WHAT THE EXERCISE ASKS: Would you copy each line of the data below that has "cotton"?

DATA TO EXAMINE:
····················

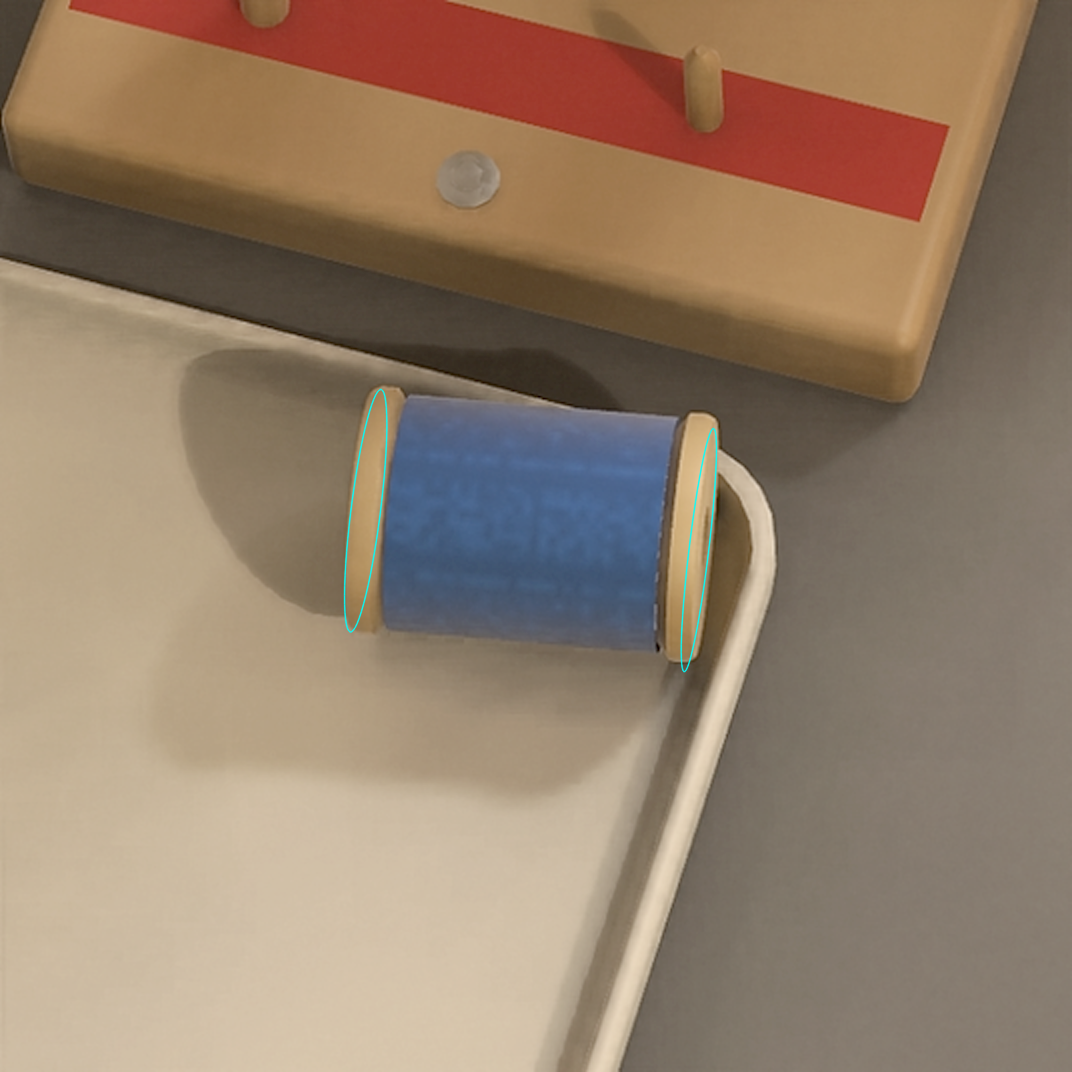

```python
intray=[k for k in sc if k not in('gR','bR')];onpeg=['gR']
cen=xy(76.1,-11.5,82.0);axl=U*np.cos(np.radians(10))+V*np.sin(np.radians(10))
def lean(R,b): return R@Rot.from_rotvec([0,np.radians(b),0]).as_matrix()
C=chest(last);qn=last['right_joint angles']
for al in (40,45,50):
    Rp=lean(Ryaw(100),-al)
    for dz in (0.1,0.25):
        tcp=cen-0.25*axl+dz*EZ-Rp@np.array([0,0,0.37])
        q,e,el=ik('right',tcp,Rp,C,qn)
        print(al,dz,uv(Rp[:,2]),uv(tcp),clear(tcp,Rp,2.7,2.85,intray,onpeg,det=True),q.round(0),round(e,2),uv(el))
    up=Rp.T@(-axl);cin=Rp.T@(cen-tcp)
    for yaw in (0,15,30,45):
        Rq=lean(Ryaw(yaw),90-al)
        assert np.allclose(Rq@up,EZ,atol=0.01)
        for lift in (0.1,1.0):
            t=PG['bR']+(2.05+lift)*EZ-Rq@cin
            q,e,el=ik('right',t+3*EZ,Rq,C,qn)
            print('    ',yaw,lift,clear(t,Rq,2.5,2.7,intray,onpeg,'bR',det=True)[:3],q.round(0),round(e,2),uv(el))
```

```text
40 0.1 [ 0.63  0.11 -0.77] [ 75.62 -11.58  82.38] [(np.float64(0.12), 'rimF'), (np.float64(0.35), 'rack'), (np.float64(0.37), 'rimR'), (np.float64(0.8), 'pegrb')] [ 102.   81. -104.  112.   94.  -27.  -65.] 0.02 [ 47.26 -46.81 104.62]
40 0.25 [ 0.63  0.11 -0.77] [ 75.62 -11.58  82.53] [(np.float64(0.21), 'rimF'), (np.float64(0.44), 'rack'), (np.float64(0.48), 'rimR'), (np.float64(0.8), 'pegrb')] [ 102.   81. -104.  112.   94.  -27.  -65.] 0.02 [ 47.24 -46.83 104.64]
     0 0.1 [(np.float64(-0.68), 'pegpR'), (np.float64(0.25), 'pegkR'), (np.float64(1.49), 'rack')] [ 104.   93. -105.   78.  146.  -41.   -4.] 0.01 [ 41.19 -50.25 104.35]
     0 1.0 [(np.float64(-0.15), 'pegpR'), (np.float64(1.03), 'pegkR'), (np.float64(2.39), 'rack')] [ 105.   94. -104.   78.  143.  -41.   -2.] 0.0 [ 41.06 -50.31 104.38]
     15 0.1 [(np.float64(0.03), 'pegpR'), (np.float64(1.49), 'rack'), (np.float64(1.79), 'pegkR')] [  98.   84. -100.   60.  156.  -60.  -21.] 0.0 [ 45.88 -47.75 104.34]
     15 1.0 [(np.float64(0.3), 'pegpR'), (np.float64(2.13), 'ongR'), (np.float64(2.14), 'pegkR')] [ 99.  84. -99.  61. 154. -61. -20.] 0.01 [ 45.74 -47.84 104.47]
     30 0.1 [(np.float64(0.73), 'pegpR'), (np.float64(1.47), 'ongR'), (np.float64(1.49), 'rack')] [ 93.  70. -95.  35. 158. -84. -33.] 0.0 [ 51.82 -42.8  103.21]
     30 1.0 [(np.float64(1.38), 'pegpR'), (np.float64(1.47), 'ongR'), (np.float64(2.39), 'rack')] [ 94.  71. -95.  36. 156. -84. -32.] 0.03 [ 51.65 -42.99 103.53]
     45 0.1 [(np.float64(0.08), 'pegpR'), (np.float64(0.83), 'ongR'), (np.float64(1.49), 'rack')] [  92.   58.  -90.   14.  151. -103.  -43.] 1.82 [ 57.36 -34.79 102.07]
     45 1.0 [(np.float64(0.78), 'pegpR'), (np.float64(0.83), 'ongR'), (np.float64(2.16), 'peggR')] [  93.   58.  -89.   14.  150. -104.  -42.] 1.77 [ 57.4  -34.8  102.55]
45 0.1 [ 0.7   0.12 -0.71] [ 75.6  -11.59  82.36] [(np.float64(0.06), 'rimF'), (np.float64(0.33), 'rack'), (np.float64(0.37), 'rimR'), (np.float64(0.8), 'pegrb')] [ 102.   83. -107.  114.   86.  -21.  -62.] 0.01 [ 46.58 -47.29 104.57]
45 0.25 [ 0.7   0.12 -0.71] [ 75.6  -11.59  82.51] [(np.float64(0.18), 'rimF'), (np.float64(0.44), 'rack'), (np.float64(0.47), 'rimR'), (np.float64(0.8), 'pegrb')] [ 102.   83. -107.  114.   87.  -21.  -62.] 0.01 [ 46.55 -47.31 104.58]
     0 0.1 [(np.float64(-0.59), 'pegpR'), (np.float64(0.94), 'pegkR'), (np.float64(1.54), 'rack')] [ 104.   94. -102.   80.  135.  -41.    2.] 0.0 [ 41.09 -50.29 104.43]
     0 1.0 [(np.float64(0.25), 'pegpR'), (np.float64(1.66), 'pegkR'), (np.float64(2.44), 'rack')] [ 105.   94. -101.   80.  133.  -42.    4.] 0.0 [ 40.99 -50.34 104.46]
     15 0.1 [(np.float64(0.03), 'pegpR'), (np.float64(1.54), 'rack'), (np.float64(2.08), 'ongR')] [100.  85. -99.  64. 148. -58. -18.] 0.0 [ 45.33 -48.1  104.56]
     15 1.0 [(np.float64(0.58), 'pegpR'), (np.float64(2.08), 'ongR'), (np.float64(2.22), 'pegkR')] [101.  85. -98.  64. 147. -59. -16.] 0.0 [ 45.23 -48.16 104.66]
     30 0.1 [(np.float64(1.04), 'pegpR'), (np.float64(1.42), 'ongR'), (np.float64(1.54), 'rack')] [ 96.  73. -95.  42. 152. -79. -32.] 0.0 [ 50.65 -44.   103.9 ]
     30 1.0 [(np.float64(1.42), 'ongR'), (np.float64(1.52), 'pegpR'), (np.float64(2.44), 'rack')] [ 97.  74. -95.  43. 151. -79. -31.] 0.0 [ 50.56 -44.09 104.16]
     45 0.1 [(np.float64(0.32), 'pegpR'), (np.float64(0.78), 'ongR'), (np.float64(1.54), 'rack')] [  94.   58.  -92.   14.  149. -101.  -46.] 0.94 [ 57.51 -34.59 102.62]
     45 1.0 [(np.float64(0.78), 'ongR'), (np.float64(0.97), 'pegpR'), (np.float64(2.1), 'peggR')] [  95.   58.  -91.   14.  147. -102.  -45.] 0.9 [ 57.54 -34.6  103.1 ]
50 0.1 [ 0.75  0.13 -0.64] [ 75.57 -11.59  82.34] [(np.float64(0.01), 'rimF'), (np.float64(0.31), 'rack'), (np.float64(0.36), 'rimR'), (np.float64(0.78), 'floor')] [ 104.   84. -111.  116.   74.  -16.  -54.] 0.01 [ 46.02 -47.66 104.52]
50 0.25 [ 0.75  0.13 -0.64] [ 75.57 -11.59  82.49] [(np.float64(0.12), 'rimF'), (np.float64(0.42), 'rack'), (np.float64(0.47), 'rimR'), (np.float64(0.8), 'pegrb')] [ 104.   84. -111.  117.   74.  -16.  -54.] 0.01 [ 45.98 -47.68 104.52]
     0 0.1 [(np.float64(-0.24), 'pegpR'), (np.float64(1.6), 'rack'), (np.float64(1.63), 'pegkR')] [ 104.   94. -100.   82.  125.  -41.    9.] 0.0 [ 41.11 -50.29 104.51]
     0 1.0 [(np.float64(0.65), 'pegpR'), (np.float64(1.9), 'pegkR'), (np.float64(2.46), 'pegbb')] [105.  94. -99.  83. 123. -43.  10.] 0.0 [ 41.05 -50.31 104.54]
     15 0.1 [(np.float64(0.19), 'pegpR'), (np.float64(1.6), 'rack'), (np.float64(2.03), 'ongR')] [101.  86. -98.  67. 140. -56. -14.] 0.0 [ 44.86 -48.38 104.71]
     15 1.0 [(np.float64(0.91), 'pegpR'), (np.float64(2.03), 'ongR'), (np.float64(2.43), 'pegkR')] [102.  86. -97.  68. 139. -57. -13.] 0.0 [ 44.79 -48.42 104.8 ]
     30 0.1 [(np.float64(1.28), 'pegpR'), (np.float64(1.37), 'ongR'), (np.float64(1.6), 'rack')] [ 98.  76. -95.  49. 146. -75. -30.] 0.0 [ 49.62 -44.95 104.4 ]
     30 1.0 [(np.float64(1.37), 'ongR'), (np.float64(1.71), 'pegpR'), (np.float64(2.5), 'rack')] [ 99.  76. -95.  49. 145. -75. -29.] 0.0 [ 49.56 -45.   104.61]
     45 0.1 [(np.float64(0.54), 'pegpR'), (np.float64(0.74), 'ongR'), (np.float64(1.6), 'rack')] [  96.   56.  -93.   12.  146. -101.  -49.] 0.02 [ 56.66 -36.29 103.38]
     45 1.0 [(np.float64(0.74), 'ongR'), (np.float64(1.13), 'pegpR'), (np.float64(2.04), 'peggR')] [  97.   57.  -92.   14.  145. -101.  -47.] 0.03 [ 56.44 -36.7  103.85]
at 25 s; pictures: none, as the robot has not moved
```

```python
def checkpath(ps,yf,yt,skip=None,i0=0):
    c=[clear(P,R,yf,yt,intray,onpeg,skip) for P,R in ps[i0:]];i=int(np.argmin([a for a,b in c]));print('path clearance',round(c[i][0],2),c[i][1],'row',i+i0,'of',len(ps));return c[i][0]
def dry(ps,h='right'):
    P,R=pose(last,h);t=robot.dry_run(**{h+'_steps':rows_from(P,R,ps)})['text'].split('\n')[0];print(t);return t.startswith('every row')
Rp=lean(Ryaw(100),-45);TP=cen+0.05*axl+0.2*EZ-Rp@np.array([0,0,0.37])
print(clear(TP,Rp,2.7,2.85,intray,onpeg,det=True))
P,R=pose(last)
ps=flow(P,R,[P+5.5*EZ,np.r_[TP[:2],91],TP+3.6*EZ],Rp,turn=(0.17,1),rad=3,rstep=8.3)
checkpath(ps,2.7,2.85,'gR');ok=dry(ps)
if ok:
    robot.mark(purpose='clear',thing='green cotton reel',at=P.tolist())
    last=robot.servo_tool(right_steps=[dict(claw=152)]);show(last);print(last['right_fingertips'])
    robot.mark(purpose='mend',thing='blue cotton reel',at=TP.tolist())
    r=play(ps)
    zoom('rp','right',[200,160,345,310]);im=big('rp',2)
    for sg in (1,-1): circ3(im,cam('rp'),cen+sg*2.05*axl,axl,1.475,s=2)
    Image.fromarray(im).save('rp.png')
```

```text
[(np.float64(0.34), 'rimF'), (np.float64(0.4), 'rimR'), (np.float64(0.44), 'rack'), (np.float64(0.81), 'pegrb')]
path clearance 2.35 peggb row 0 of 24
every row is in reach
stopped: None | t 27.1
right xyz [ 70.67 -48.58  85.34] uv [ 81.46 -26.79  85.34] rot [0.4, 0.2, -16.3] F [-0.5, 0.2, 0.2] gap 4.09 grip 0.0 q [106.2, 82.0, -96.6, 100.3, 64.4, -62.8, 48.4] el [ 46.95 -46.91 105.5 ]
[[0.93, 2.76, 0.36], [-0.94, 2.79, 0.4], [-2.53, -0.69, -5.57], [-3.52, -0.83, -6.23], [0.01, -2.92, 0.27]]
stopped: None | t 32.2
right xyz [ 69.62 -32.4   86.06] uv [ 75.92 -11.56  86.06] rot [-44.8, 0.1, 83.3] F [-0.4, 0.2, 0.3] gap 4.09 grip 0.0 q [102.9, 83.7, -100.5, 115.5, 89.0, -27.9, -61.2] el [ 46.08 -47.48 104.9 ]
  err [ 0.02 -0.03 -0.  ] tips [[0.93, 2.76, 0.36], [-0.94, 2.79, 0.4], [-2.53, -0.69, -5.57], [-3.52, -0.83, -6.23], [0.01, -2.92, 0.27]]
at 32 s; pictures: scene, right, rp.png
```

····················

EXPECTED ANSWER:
    robot.mark(purpose='clear',thing='green cotton reel',at=P.tolist())
    robot.mark(purpose='mend',thing='blue cotton reel',at=TP.tolist())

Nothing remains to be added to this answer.